The influence of larval migration and dispersal depth on potential larval trajectories of a deep-sea bivalve

Abstract

Many fundamental questions in marine ecology require an understanding of larval dispersal and connectivity, yet direct observations of larval trajectories are difficult or impossible to obtain. Although biophysical models provide an alternative approach, in the deep sea, essential biological parameters for these models have seldom been measured empirically. In this study, we used a biophysical model to explore the role of behaviorally mediated migration from two methane seep sites in the Gulf of Mexico on potential larval dispersal patterns and population connectivity of the deep-sea mussel “Bathymodiolus” childressi, a species for which some biological information is available.
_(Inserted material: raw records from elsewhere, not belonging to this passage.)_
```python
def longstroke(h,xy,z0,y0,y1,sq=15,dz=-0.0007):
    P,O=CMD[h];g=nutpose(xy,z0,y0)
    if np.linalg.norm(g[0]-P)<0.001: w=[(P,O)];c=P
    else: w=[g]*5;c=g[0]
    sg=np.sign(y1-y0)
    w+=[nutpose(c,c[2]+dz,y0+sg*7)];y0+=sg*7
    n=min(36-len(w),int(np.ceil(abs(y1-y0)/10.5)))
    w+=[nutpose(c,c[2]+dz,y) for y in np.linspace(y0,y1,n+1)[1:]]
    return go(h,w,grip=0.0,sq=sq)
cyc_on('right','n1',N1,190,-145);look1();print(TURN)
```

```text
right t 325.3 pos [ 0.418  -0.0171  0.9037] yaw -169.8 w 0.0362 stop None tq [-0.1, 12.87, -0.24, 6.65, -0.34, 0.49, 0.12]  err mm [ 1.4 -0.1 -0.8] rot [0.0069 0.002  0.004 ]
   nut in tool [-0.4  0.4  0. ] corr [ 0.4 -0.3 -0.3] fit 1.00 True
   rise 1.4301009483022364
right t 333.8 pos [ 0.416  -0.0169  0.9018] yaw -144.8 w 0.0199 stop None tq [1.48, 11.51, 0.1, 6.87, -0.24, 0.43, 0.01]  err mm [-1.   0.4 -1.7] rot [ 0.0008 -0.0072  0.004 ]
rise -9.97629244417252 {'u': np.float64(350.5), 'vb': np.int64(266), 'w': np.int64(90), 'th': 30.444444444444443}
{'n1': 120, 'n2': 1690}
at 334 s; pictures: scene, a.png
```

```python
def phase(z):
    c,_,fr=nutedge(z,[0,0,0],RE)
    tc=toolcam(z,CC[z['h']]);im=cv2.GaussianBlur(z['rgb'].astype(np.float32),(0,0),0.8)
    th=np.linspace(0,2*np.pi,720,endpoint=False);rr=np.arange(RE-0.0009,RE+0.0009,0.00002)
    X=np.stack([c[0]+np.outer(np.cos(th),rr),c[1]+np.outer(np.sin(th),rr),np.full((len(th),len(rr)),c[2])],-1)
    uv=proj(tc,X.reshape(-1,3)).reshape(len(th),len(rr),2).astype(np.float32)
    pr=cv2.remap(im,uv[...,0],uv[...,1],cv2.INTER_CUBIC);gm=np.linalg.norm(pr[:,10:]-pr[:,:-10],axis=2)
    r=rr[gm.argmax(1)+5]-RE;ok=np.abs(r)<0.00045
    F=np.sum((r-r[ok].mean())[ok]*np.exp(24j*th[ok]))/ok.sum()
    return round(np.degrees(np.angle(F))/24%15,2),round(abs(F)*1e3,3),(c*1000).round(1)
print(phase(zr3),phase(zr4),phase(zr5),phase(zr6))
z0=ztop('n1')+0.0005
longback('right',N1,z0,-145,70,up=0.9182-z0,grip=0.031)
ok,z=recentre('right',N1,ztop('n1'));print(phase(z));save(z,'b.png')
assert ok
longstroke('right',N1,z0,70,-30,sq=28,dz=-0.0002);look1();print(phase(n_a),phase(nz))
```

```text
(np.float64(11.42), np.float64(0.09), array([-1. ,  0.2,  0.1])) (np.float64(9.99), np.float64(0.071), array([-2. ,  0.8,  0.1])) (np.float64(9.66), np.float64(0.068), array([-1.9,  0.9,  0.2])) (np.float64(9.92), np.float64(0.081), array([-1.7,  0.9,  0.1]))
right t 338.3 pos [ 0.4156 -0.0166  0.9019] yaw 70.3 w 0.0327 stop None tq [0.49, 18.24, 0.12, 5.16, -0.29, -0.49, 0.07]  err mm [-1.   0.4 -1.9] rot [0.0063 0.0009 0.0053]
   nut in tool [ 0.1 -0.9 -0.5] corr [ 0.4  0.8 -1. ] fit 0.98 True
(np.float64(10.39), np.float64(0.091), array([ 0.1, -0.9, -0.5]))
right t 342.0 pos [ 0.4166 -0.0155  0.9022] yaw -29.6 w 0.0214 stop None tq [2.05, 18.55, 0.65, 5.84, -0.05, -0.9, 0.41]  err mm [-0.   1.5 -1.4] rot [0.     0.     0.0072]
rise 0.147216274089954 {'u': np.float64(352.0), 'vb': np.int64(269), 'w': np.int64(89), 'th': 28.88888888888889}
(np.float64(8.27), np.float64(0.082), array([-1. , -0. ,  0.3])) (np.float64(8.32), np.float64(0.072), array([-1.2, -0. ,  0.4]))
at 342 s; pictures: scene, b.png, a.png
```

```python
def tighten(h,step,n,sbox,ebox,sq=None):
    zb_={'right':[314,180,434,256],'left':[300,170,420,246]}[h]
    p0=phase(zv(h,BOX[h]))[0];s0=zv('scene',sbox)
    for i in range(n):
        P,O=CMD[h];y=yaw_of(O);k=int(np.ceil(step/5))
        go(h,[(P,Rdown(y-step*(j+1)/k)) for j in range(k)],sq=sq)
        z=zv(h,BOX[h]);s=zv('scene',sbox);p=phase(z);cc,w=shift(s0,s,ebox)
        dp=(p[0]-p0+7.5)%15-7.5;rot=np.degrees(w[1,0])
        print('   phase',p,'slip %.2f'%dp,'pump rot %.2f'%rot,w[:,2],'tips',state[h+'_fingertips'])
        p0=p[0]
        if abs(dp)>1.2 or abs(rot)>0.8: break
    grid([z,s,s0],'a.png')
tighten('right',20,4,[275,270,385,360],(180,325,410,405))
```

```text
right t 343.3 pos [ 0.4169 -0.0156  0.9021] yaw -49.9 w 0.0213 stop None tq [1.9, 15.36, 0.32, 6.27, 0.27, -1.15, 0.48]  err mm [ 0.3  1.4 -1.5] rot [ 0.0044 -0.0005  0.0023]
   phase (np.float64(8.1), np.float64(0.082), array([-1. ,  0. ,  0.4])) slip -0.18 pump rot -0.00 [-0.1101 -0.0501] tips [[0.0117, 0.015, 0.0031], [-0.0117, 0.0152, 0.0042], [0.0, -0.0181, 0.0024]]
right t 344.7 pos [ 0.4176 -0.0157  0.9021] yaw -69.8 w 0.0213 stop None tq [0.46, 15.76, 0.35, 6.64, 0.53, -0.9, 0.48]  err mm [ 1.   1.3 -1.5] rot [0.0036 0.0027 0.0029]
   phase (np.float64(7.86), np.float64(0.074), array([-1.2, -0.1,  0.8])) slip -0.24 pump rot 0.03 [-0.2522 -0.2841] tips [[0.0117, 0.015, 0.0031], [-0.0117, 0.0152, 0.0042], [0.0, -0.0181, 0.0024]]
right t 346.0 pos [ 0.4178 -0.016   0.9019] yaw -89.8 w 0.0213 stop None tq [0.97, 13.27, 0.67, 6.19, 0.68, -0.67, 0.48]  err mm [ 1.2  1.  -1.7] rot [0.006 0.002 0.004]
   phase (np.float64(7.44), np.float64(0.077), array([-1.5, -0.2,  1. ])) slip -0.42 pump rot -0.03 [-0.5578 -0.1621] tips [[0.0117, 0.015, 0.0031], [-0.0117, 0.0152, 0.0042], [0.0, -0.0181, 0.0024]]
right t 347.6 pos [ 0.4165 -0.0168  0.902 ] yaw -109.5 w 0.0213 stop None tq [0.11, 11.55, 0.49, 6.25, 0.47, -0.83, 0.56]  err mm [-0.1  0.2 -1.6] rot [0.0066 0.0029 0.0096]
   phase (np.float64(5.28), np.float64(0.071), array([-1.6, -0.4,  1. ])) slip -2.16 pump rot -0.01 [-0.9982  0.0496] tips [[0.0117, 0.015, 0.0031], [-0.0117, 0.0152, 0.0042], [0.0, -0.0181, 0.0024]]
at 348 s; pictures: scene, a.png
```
Three possible larval dispersal strategies were evaluated for larvae with a Planktonic Larval Duration (PLD) of 395 days: (1) demersal drift, (2) dispersal near the surface early in larval life followed by an extended demersal period before settlement, and (3) dispersal near the surface until just before settlement. Upward swimming speeds varied in the model based on the best data available. Average dispersal distances for simulated larvae varied between 16km and 1488km. Dispersal in the upper water column resulted in the greatest dispersal distance (1173km ± 2.00), followed by mixed dispersal depth (921km ± 2.00). Larvae originating in the Gulf of Mexico can potentially seed most known seep metapopulations on the Atlantic continental margin, whereas larvae drifting demersally cannot (237km ± 1.43). Depth of dispersal is therefore shown to be a critical parameter for models of deep-sea connectivity.